Injection of botulinum toxin E prolonged the duration of latent
period but did not block the occurrence of spontaneous seizures
[4]. This demonstrated that botulinum toxin in the administration
before or after status epilepticus was found to be neuroprotective. In
another rat model study Botulinum neurotoxin A and B were locally
delivered to amygdala –kindled rats and was noted to have behavioral
seizure measured reduction by a both toxin, and prolonged inhibition
of brain excitability [5]. These studies indicate that botulinum
neurotoxin infusion into the seizure focus of the brain had reduced
seizures in mouse models. A case report on botulinum toxin use in
two patients with ictal pain revealed reduction of pain from painful
partial motor seizures [6].
In The two cases mentioned above patients were noted to have
decreased frequency of seizures since there were started on Botulinum
toxin injections and eventually remained seizure-free. Botulinum
toxin has proven to be safe and effective treatment choice for several
conditions. Many animal models studies confirmed reduction of
seizures with administration of botulinum toxin.
These intriguing findings rises, many questions that need to be
answered. Is there a therapeutic benefit of botulinum toxin in humans
with seizures or was it an incidental finding? If there is a therapeutic
benefit what will be the dose of botulinum toxin administered? How
often it should be given? Can the Botulinum toxin be used alone or
in adjunct to other antiepileptic drugs? Is there a role of infusion of
botulinum toxin into the seizure focus in humans? Further studies
needs to be conducted in humans regarding the application of
botulinum toxin as a therapeutic agent or as an adjuvant therapeutic
agent to the anti-epileptic drugs in patients with epilepsy to remove
possibility of serendipity.
Acknowledgment
This material is the results of work supported with resources as the use of facilities at the C.W. Bill Young VA Medical Center.
Disclaimer
The contents of this publication do not represent the views of the U.S. Department of Veteran Affairs or the United States Government. Special thanks to Alfred Fontera MD, FAAN, Chief of neurology for his support and for making this case presentation possible. We want to thank Bhargavi Madhu, USF student for helping with literature search and compiling the presentation.
References
- Brin MF, Pogoda JM, Boodhoo T, Bowen B, Albavera-Hernández C, Idrovo AJ. Letter to the editor: Botulinum type A treatment: no evidence of increased risk of seizures in juvenile cerebral palsy. Clinical Rehabilitation, 2010; 24: 1144-1147.

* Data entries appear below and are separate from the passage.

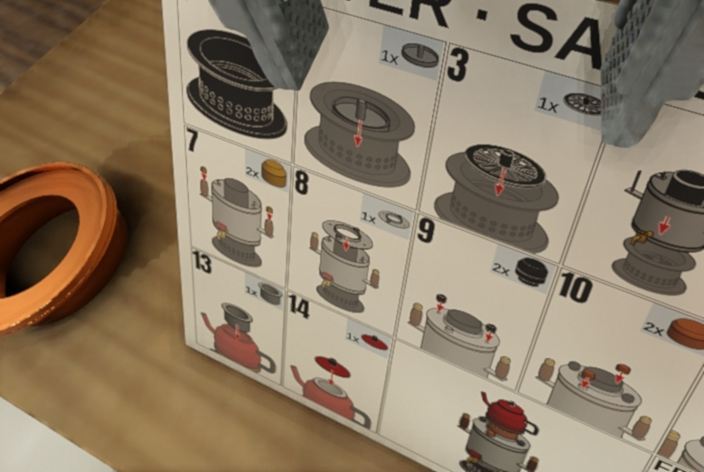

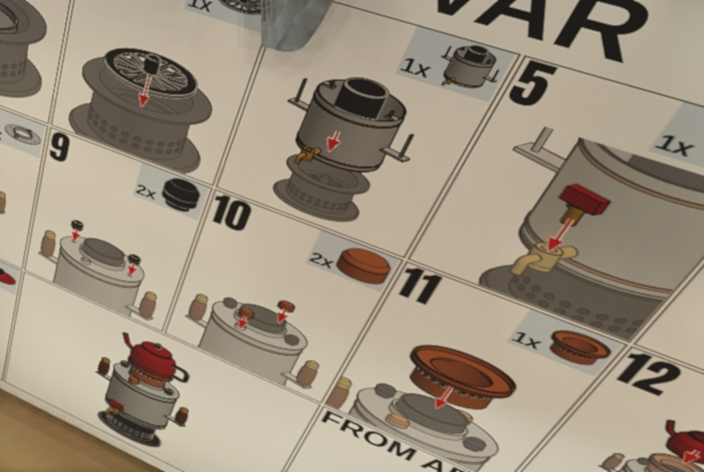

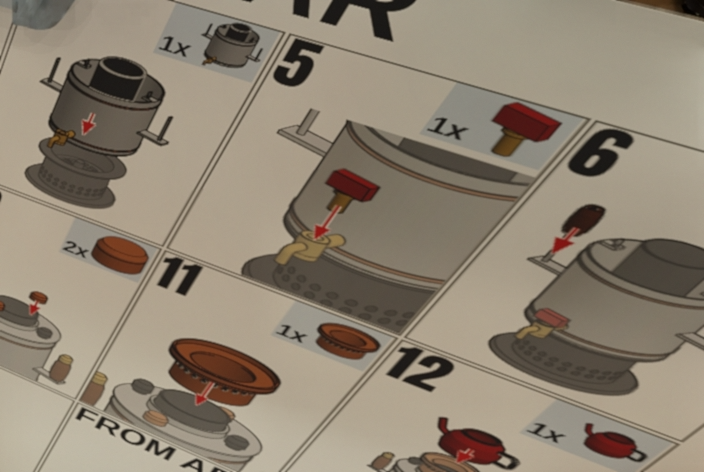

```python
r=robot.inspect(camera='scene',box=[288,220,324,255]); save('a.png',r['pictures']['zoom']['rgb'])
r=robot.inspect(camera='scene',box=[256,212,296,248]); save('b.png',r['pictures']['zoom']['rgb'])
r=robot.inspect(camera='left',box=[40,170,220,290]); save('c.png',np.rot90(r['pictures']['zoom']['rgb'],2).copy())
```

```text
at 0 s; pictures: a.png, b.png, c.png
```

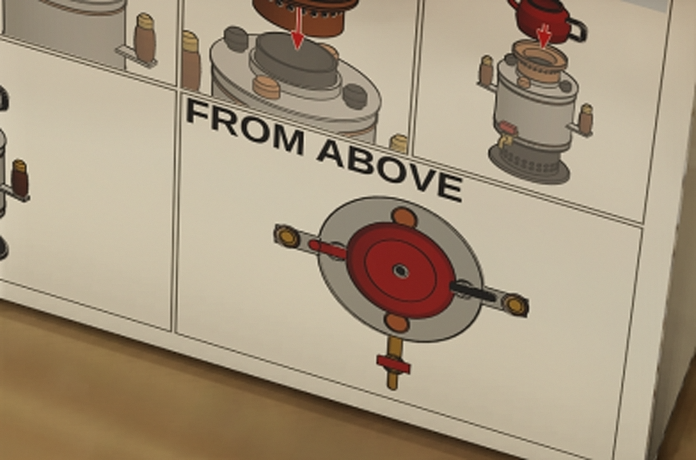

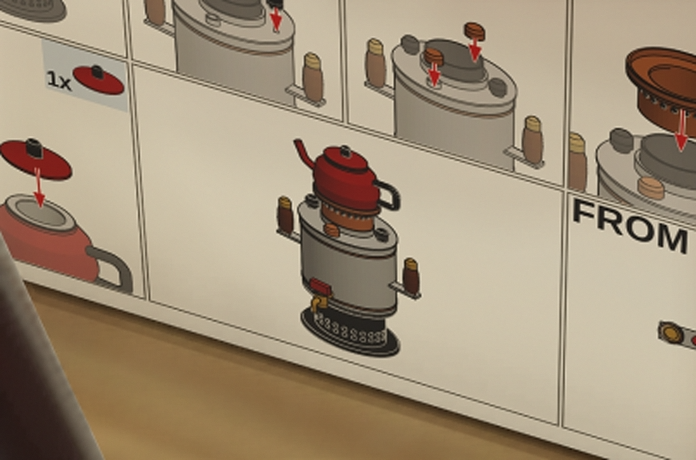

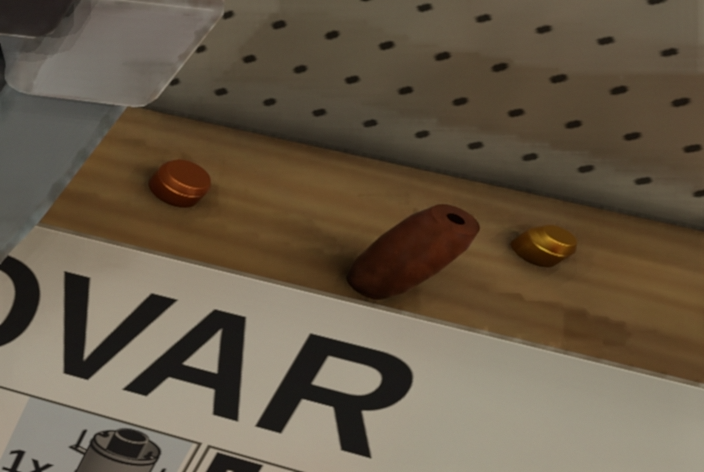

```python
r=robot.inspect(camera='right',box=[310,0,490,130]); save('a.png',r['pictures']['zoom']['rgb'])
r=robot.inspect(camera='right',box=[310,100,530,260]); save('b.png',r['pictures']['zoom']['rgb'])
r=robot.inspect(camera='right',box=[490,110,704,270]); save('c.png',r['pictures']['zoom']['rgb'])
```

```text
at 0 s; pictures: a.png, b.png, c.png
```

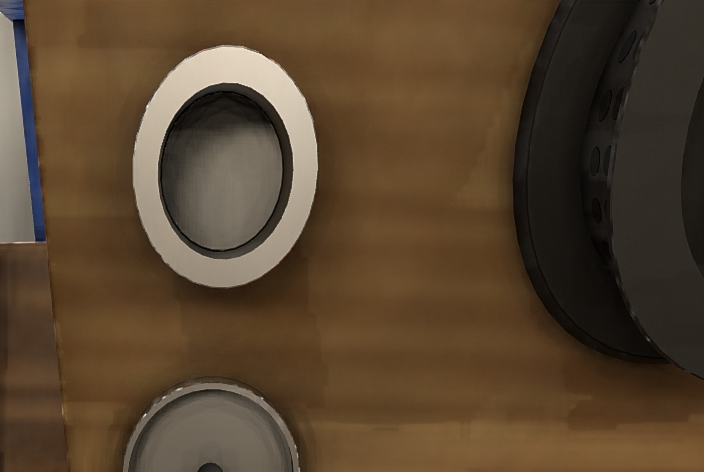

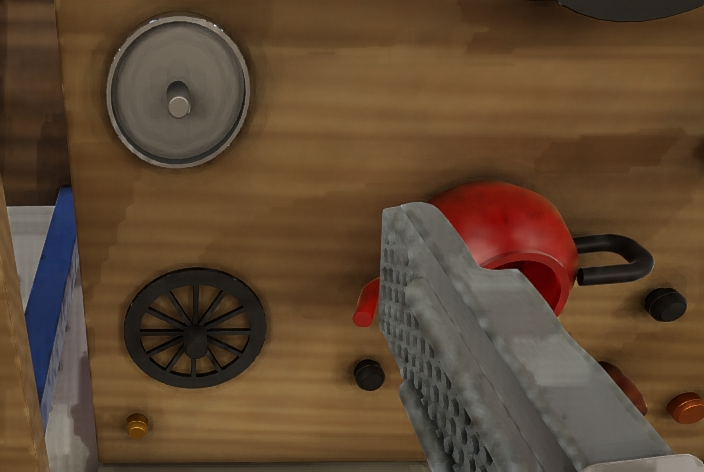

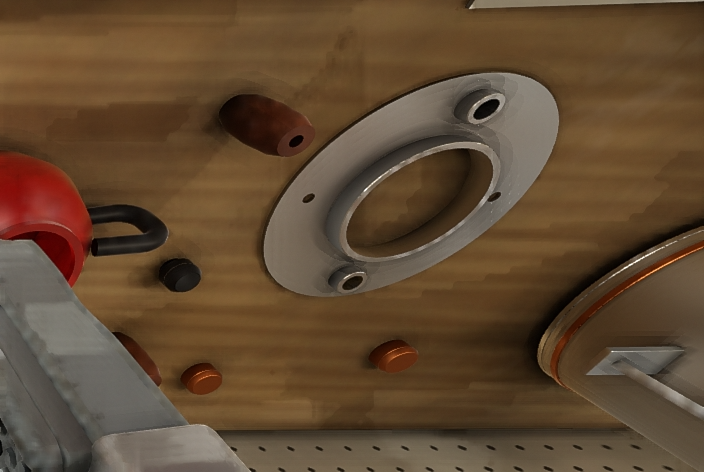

- Kato K, Akaike N, Kohda T, Torii Y, Goto Y, Harakawa T, et al. Botulinum neurotoxin A2 reduces incidence of seizures in mouse models of temporal lobe epilepsy. Toxicon. 2013; 74: 109-115.

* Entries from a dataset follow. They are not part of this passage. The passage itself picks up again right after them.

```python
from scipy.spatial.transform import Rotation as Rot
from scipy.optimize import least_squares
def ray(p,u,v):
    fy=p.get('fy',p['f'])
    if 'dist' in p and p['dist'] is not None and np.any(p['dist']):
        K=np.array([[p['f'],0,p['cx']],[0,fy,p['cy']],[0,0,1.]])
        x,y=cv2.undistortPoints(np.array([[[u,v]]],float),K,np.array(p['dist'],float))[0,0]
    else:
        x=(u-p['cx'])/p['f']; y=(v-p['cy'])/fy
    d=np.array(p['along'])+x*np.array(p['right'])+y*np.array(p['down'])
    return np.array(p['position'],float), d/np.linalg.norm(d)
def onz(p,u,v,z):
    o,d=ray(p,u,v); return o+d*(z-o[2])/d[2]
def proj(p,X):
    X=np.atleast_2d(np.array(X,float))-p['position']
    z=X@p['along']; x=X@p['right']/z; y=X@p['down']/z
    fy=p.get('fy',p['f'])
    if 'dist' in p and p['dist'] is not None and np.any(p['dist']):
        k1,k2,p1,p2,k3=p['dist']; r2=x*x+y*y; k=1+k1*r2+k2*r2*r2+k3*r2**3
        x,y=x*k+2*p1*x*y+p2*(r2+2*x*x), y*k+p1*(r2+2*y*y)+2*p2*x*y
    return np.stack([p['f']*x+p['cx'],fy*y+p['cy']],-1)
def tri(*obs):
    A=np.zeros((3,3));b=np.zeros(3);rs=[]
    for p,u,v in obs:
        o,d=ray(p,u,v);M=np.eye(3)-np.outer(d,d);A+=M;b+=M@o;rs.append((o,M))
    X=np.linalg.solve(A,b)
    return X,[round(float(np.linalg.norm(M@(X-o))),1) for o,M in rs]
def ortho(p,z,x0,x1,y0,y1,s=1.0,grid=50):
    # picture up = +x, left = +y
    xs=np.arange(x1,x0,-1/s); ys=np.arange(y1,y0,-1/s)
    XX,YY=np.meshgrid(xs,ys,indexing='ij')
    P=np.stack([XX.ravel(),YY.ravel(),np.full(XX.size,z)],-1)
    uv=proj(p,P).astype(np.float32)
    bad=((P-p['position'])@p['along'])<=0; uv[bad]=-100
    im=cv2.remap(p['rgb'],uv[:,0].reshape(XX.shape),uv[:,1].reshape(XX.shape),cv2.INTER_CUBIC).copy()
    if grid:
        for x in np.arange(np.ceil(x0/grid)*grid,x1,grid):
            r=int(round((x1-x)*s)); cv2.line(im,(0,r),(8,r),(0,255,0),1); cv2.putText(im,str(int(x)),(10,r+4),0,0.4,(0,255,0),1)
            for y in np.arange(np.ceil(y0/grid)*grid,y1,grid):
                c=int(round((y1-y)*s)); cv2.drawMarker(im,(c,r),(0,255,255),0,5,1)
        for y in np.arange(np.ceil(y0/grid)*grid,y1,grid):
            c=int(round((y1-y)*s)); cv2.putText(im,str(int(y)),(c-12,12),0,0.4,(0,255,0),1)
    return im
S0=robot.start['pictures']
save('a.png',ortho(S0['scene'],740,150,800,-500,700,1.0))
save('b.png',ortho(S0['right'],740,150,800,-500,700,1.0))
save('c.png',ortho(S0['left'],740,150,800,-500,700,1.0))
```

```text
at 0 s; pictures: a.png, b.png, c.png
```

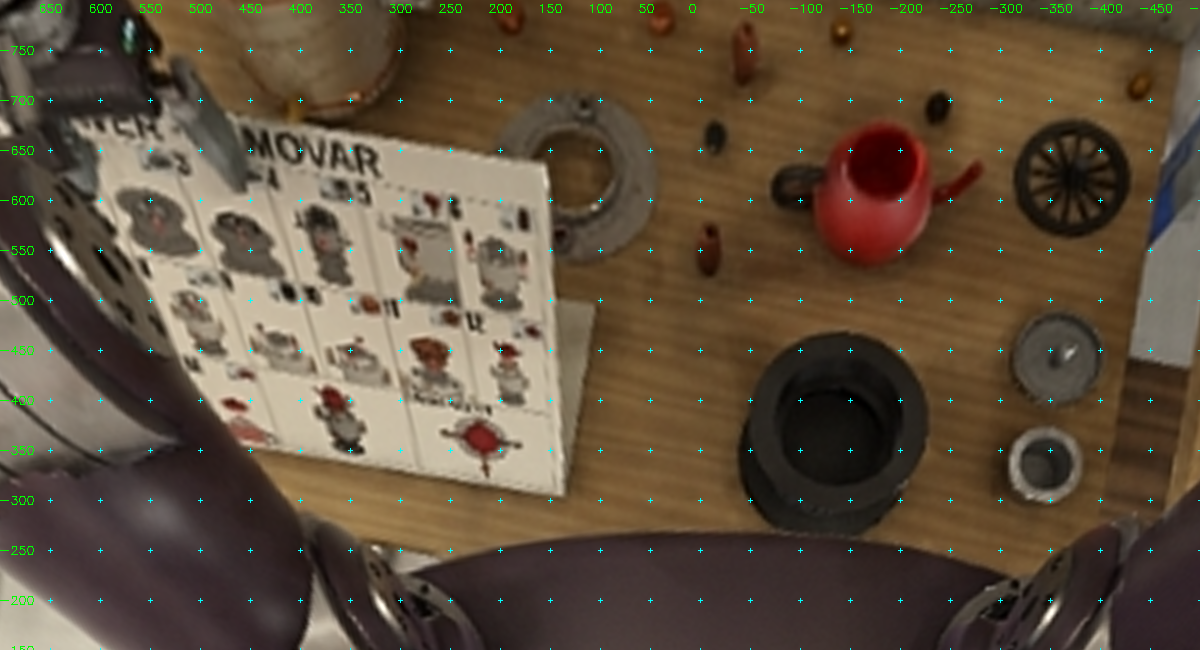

- Kato K, Kohda T, Kozaki S. [Application of botulinum neurotoxin in the treatment of epilepsy]. Brain Nerve. 2009; 61: 939-948.
- Antonucci F, Di Garbo A, Novelli E, Manno I, Sartucci F, Bozzi Y, et al. Botulinum neurotoxin E (BoNT/E) reduces CA1 neuron loss and granule cell dispersion, with no effects on chronic seizures, in a mouse model of temporal lobe epilepsy. Exp neurol. 2008; 210: 388-401.

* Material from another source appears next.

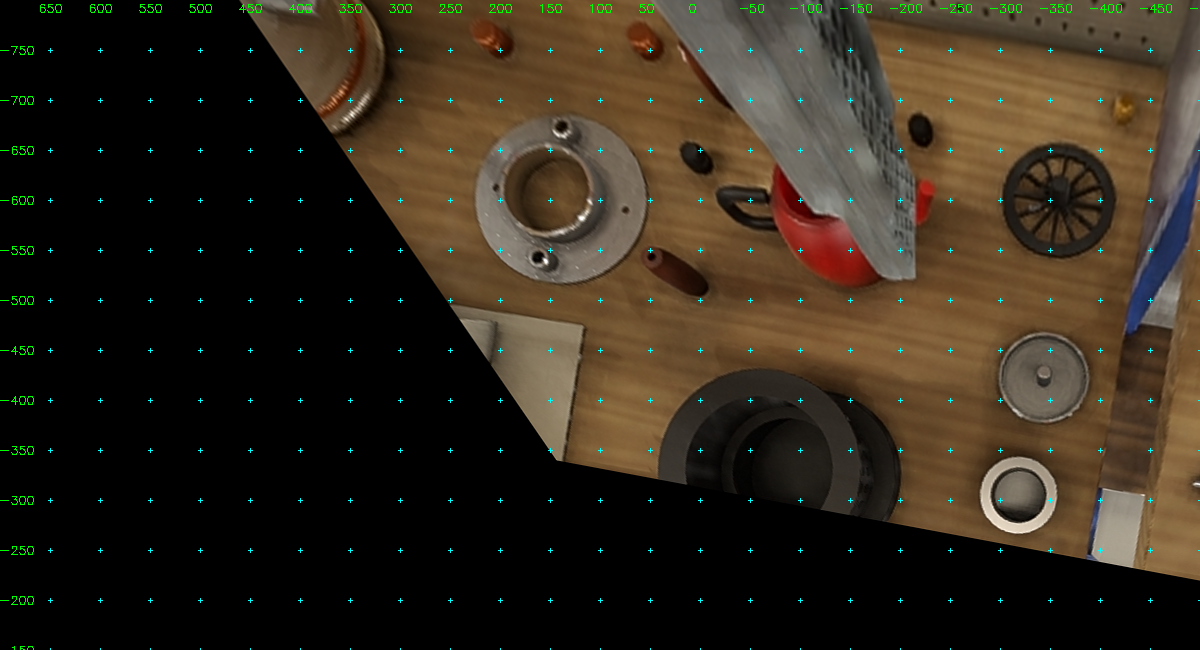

- Gasior M, Tan R, Rogawski MA. Long-lasting attenuation of amygdalakindled seizures after convection-enhanced delivery of botulinum neurotoxins a and B into the amygdala in rats. J Pharmacol Exp Ther. 2013; 346: 528-534.
- Mader EC, Fisch BJ, Villemarette-Pittman NR, Olejniczak PW, Carey ME. Botulinum toxin injections for simple partial motor seizures associated with pain. Case Rep Med. 2012; 2012: 1-4.